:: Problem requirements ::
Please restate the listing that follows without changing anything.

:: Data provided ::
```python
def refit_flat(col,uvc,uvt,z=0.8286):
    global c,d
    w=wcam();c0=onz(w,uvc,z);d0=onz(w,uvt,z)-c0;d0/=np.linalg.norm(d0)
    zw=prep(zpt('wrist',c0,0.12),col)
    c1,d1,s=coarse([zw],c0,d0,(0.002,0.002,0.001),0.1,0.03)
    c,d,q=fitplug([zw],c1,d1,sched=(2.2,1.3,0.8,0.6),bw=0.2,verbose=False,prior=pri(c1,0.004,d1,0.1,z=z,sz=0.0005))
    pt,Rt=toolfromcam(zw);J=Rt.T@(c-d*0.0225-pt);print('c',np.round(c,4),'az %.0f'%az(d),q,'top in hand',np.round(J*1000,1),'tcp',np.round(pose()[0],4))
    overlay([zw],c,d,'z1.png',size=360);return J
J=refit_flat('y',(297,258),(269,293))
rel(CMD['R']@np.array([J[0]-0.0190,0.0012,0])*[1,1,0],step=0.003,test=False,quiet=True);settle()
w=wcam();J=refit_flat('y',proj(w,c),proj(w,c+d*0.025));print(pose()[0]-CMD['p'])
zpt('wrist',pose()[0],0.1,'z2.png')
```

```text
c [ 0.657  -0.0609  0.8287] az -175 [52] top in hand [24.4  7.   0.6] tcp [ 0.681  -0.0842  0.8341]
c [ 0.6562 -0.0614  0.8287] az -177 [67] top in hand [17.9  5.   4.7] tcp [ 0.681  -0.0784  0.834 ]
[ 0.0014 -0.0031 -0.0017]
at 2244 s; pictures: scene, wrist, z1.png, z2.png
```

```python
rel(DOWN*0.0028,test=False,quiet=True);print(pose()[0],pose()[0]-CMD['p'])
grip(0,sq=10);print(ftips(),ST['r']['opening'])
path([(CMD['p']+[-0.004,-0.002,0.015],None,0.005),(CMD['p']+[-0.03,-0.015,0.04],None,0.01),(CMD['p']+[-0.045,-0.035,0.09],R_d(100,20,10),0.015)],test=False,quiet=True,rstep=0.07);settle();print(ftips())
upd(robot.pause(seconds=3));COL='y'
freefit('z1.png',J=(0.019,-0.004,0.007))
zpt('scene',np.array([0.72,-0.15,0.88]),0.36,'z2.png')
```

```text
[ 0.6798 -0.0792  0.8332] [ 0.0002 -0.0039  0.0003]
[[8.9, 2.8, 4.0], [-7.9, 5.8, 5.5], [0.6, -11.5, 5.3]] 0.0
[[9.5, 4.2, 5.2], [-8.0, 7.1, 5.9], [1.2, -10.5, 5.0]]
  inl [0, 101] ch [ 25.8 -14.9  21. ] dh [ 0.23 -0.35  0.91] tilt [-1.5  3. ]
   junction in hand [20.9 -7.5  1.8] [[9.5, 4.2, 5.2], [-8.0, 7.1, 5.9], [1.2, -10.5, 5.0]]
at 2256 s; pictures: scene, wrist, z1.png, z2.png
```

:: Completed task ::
```python
def refit_flat(col,uvc,uvt,z=0.8286):
    global c,d
    w=wcam();c0=onz(w,uvc,z);d0=onz(w,uvt,z)-c0;d0/=np.linalg.norm(d0)
    zw=prep(zpt('wrist',c0,0.12),col)
    c1,d1,s=coarse([zw],c0,d0,(0.002,0.002,0.001),0.1,0.03)
    c,d,q=fitplug([zw],c1,d1,sched=(2.2,1.3,0.8,0.6),bw=0.2,verbose=False,prior=pri(c1,0.004,d1,0.1,z=z,sz=0.0005))
    pt,Rt=toolfromcam(zw);J=Rt.T@(c-d*0.0225-pt);print('c',np.round(c,4),'az %.0f'%az(d),q,'top in hand',np.round(J*1000,1),'tcp',np.round(pose()[0],4))
    overlay([zw],c,d,'z1.png',size=360);return J
J=refit_flat('y',(297,258),(269,293))
rel(CMD['R']@np.array([J[0]-0.0190,0.0012,0])*[1,1,0],step=0.003,test=False,quiet=True);settle()
w=wcam();J=refit_flat('y',proj(w,c),proj(w,c+d*0.025));print(pose()[0]-CMD['p'])
zpt('wrist',pose()[0],0.1,'z2.png')
```

```text
c [ 0.657  -0.0609  0.8287] az -175 [52] top in hand [24.4  7.   0.6] tcp [ 0.681  -0.0842  0.8341]
c [ 0.6562 -0.0614  0.8287] az -177 [67] top in hand [17.9  5.   4.7] tcp [ 0.681  -0.0784  0.834 ]
[ 0.0014 -0.0031 -0.0017]
at 2244 s; pictures: scene, wrist, z1.png, z2.png
```

```python
rel(DOWN*0.0028,test=False,quiet=True);print(pose()[0],pose()[0]-CMD['p'])
grip(0,sq=10);print(ftips(),ST['r']['opening'])
path([(CMD['p']+[-0.004,-0.002,0.015],None,0.005),(CMD['p']+[-0.03,-0.015,0.04],None,0.01),(CMD['p']+[-0.045,-0.035,0.09],R_d(100,20,10),0.015)],test=False,quiet=True,rstep=0.07);settle();print(ftips())
upd(robot.pause(seconds=3));COL='y'
freefit('z1.png',J=(0.019,-0.004,0.007))
zpt('scene',np.array([0.72,-0.15,0.88]),0.36,'z2.png')
```

```text
[ 0.6798 -0.0792  0.8332] [ 0.0002 -0.0039  0.0003]
[[8.9, 2.8, 4.0], [-7.9, 5.8, 5.5], [0.6, -11.5, 5.3]] 0.0
[[9.5, 4.2, 5.2], [-8.0, 7.1, 5.9], [1.2, -10.5, 5.0]]
  inl [0, 101] ch [ 25.8 -14.9  21. ] dh [ 0.23 -0.35  0.91] tilt [-1.5  3. ]
   junction in hand [20.9 -7.5  1.8] [[9.5, 4.2, 5.2], [-8.0, 7.1, 5.9], [1.2, -10.5, 5.0]]
at 2256 s; pictures: scene, wrist, z1.png, z2.png
```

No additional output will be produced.